Мне ясно было сказано: «Собака должна дом сторожить, а не за кошками гоняться».
Марге сказала.
Что будешь делать, поехал в Кингисепп за цепью. Собака дома осталась, забилась под стол, глаза мокрые. Ума-то ей не занимать. А я в Кингисеппе три дня просидел у Леппа в темной комнатушке, на столе бутылка, глаза мокрые. Невмоготу было мне за цепью идти. Ну, ладно лодка — ей цепь положена, чтоб шторм борта не разбил, и катер пускай на якоре стоит, чтоб без хозяина не остался, и дереву полагается корнями в земле сидеть, чтоб не засохло, а собака пускай свободная будет, потому что она рождена свободной и свобода самая для нее большая радость.

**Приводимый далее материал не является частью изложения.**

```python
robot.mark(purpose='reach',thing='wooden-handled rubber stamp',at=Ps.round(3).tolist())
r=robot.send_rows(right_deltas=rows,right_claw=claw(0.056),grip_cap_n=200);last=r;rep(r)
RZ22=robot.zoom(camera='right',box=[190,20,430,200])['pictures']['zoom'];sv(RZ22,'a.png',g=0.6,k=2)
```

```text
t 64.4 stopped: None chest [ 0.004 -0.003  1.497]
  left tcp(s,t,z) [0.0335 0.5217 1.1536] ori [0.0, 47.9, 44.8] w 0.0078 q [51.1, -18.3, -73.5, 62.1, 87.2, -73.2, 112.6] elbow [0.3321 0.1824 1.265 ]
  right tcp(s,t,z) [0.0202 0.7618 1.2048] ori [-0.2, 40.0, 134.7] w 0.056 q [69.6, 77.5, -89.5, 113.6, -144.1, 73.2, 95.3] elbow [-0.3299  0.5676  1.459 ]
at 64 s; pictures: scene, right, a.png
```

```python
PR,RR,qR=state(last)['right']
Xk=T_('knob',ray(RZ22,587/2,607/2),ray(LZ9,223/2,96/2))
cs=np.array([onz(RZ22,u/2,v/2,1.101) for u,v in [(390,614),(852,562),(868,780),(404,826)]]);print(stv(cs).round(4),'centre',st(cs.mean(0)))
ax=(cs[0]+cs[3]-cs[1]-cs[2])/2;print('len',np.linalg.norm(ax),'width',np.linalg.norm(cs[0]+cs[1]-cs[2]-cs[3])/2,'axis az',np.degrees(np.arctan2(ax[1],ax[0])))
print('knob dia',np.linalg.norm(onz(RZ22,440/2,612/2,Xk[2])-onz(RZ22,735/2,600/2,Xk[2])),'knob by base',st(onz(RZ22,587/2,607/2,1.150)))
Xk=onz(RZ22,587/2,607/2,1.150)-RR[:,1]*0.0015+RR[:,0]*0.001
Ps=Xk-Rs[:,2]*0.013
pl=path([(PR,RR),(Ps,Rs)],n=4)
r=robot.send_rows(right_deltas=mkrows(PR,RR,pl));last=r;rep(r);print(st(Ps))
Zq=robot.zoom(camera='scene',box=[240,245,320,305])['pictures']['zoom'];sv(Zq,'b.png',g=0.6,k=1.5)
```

Домой без охоты ехал. Все равно как вошь в баню. Три дня не брился, три дня не ел ничего, так что даже вздохнуть сил не было, когда Марге принялась горячо приветствовать. Сидел, опустив голову, молчал, а пес повизгивал и лизал под столом мою руку, как ребенок леденец. Ума-то ему не занимать. Он до донца жизни этого не забыл. Его верность была трогательнее, чем любовь родных детей.